Desde la fiscalía le preguntaron a Camino si su amigo había manifestado deseos de declarar ante la Comisión Investigadora de Derechos Humanos antes del ataque. Camino respondió afirmativamente: “Él quería denunciar los abusos y las cosas turbias que pasaban con la Policía del Chaco, que estaba enemistada con él”. Según el testigo, Villasuso decía que la policía chaqueña le había “plantado” un paquete de dólares falsos para inventarle una causa, en 1979.
Al final de su declaración, Camino reconoció su firma, pero dijo no recordar lo que había declarado en esa oportunidad. Ese fue el final de su testimonio, y de la audiencia, que pasó a cuarto intermedio hasta el miércoles 6 de octubre.

 

(Causa Masacre de Margarita Belén día 30)

El exdetenido político Rodolfo Bustamante estuvo detenido en la Brigada de Investigaciones entre fines de septiembre y los primeros días de diciembre, cuando lo trasladaron a la Alcaidía.

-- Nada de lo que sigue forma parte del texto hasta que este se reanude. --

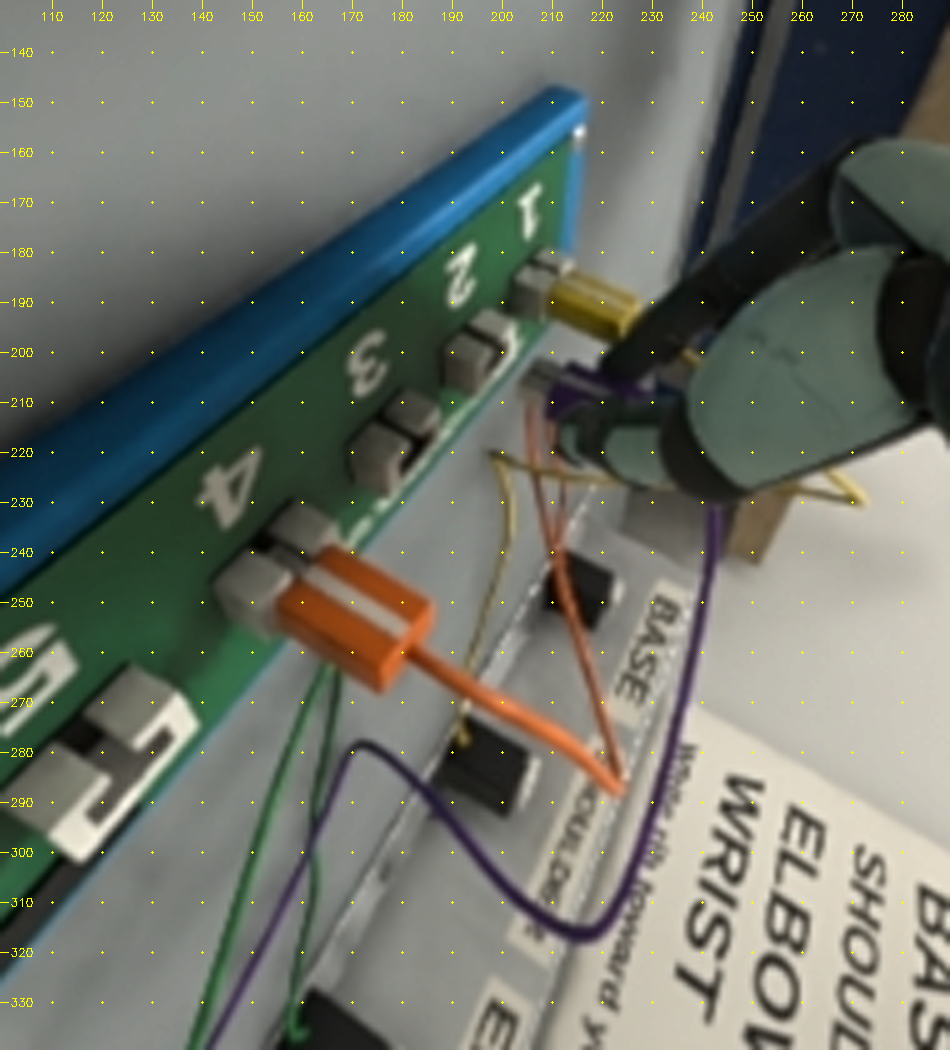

El “Rodo Bustamente” y su familia siempre acompañan los actos de conmemoración de la Masacre de Margarita durante la tradicional vigilia del 12 de diciembre y en el acto en el monumento en la Ruta 11. Para la ocasión, su mujer y sus hijos presenciaron su testimonio.
Bustamante sufrió un accidente cerebro-vascular hace un tiempo, pero el percance no le hizo mella a su testimonio y logró sobrellevar la declaración con entereza. Relató la paliza que sufrieron los detenidos políticos en el comedor de la cárcel y describió el estado de Carlos Zamudio. “Fue muy doloroso, teníamos vínculos políticos, pero lo más fuerte era la amistad; recuerdo la figura de Carlitos totalmente desarticulado, creo que le tenían mucho odio, porque al que más le dieron fue a él”, precisó.
Sin embargo, lo más importante de su declaración ocurrió en la Brigada: Bustamante contó que allí vio a Eduardo “Lalo” Fernández, militante desaparecido en el Chaco en los últimos meses de 1976, y quien se sospecha puede haber integrado el grupo de asesinados en la Masacre. El dato es de suma trascendencia para confirmar o desechar la hipótesis. El hijo de Lalo, Juan Carlos Fernández, coordinador del RUV e integrante de la agrupación H.I.J.O.S. también se encontraba presente en la sala. Cuando finalizó su testimonio, Rodolfo Bustamante salió de la audiencia contento, con la sensación de haber cumplido, y se estrechó en un abrazo con su esposa María del Carmen y sus dos hijos, Eduardo y Mario. 

EDUARDO “LALO” FERNÁNDEZ

Lalo Fernández nació el 27 de diciembre de 1954 en Córdoba y creció en Goya, Corrientes. Fue un militante del peronismo desde su adolescencia y en 1973 formó la Juventud Peronista. En 1975 Eduardo se casó con Gladis Hanke, “Beby”, una joven oriunda de Bella Vista, también militante de la Juventud Peronista. Con el inicio de la dictadura en el 76, Eduardo pasó a la clandestinidad. Viajó a Corrientes y luego al Chaco. La esposa de Raúl Caire (asesinado en la Masacre de Margarita Belén) lo vio en Resistencia a principios de noviembre de 1976. Por la fecha de su desaparición es válido suponer que Eduardo sea uno de los militantes caídos en la Masacre de Margarita Belén todavía no identificados (Fuente: REGISTRO ÚNICO POR LA VERDAD).

 

 

Se realizó el jueves treinta de septiembre el trigésimo día de audiencias de la causa que investiga la Masacre de Margarita Belén, con la declaración de tres testigos: un exsoldado, un expolicía y un exdetenido. La causa pasa a cuarto intermedio hasta el 6 de octubre.